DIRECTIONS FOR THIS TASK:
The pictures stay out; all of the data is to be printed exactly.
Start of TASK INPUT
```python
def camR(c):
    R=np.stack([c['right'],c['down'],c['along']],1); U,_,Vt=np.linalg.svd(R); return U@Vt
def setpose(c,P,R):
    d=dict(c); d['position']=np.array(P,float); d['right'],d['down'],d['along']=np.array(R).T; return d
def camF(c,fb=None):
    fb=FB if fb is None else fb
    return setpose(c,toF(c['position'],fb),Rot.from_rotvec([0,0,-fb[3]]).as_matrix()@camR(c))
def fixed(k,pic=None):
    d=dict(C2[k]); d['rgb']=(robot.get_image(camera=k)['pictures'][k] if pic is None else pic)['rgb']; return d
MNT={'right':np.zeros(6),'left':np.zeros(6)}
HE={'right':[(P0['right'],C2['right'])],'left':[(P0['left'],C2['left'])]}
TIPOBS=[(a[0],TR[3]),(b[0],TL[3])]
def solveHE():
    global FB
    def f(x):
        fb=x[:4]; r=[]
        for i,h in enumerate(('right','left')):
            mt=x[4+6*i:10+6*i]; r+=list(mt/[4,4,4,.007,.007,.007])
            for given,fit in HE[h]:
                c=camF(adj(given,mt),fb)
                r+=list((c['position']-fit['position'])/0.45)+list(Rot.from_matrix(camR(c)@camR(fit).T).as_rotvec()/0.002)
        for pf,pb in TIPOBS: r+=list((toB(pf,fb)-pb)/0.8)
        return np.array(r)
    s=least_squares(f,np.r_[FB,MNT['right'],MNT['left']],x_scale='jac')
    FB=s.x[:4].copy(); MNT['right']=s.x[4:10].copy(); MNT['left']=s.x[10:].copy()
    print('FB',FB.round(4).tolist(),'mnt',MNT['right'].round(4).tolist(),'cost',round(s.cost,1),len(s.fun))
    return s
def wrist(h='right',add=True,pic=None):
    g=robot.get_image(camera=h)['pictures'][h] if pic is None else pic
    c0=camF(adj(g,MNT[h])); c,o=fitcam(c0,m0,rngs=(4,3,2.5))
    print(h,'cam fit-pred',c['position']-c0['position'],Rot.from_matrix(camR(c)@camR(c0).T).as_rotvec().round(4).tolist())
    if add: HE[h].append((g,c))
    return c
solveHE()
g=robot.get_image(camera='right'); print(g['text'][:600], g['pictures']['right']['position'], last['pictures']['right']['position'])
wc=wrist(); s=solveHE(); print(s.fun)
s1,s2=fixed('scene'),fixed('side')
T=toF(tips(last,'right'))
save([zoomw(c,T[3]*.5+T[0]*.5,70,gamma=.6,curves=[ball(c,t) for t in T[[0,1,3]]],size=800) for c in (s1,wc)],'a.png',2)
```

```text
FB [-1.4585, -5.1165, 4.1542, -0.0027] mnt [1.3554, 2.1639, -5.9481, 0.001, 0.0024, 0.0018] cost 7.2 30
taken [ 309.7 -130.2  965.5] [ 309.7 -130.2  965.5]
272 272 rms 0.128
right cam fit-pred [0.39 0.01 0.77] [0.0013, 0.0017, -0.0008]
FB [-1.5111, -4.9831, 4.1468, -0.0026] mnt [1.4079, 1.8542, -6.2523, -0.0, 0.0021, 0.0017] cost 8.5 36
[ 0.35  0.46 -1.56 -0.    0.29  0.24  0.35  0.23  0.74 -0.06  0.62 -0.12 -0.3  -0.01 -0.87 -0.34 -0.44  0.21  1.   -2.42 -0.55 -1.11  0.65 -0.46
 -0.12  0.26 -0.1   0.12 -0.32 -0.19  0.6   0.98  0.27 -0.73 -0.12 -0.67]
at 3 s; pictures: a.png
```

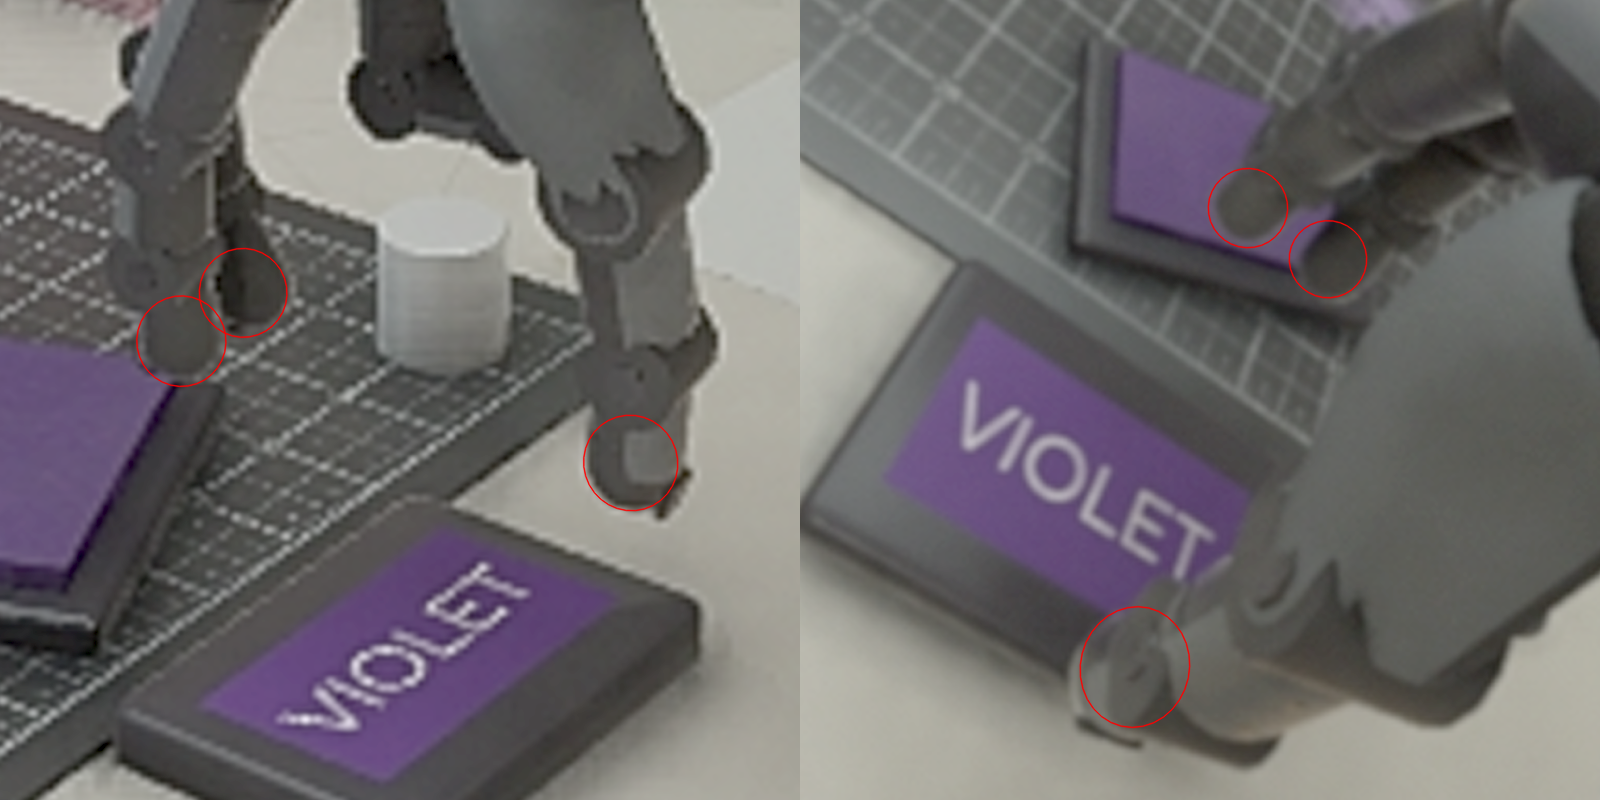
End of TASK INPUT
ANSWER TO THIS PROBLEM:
```python
def camR(c):
    R=np.stack([c['right'],c['down'],c['along']],1); U,_,Vt=np.linalg.svd(R); return U@Vt
def setpose(c,P,R):
    d=dict(c); d['position']=np.array(P,float); d['right'],d['down'],d['along']=np.array(R).T; return d
def camF(c,fb=None):
    fb=FB if fb is None else fb
    return setpose(c,toF(c['position'],fb),Rot.from_rotvec([0,0,-fb[3]]).as_matrix()@camR(c))
def fixed(k,pic=None):
    d=dict(C2[k]); d['rgb']=(robot.get_image(camera=k)['pictures'][k] if pic is None else pic)['rgb']; return d
MNT={'right':np.zeros(6),'left':np.zeros(6)}
HE={'right':[(P0['right'],C2['right'])],'left':[(P0['left'],C2['left'])]}
TIPOBS=[(a[0],TR[3]),(b[0],TL[3])]
def solveHE():
    global FB
    def f(x):
        fb=x[:4]; r=[]
        for i,h in enumerate(('right','left')):
            mt=x[4+6*i:10+6*i]; r+=list(mt/[4,4,4,.007,.007,.007])
            for given,fit in HE[h]:
                c=camF(adj(given,mt),fb)
                r+=list((c['position']-fit['position'])/0.45)+list(Rot.from_matrix(camR(c)@camR(fit).T).as_rotvec()/0.002)
        for pf,pb in TIPOBS: r+=list((toB(pf,fb)-pb)/0.8)
        return np.array(r)
    s=least_squares(f,np.r_[FB,MNT['right'],MNT['left']],x_scale='jac')
    FB=s.x[:4].copy(); MNT['right']=s.x[4:10].copy(); MNT['left']=s.x[10:].copy()
    print('FB',FB.round(4).tolist(),'mnt',MNT['right'].round(4).tolist(),'cost',round(s.cost,1),len(s.fun))
    return s
def wrist(h='right',add=True,pic=None):
    g=robot.get_image(camera=h)['pictures'][h] if pic is None else pic
    c0=camF(adj(g,MNT[h])); c,o=fitcam(c0,m0,rngs=(4,3,2.5))
    print(h,'cam fit-pred',c['position']-c0['position'],Rot.from_matrix(camR(c)@camR(c0).T).as_rotvec().round(4).tolist())
    if add: HE[h].append((g,c))
    return c
solveHE()
g=robot.get_image(camera='right'); print(g['text'][:600], g['pictures']['right']['position'], last['pictures']['right']['position'])
wc=wrist(); s=solveHE(); print(s.fun)
s1,s2=fixed('scene'),fixed('side')
T=toF(tips(last,'right'))
save([zoomw(c,T[3]*.5+T[0]*.5,70,gamma=.6,curves=[ball(c,t) for t in T[[0,1,3]]],size=800) for c in (s1,wc)],'a.png',2)
```

```text
FB [-1.4585, -5.1165, 4.1542, -0.0027] mnt [1.3554, 2.1639, -5.9481, 0.001, 0.0024, 0.0018] cost 7.2 30
taken [ 309.7 -130.2  965.5] [ 309.7 -130.2  965.5]
272 272 rms 0.128
right cam fit-pred [0.39 0.01 0.77] [0.0013, 0.0017, -0.0008]
FB [-1.5111, -4.9831, 4.1468, -0.0026] mnt [1.4079, 1.8542, -6.2523, -0.0, 0.0021, 0.0017] cost 8.5 36
[ 0.35  0.46 -1.56 -0.    0.29  0.24  0.35  0.23  0.74 -0.06  0.62 -0.12 -0.3  -0.01 -0.87 -0.34 -0.44  0.21  1.   -2.42 -0.55 -1.11  0.65 -0.46
 -0.12  0.26 -0.1   0.12 -0.32 -0.19  0.6   0.98  0.27 -0.73 -0.12 -0.67]
at 3 s; pictures: a.png
```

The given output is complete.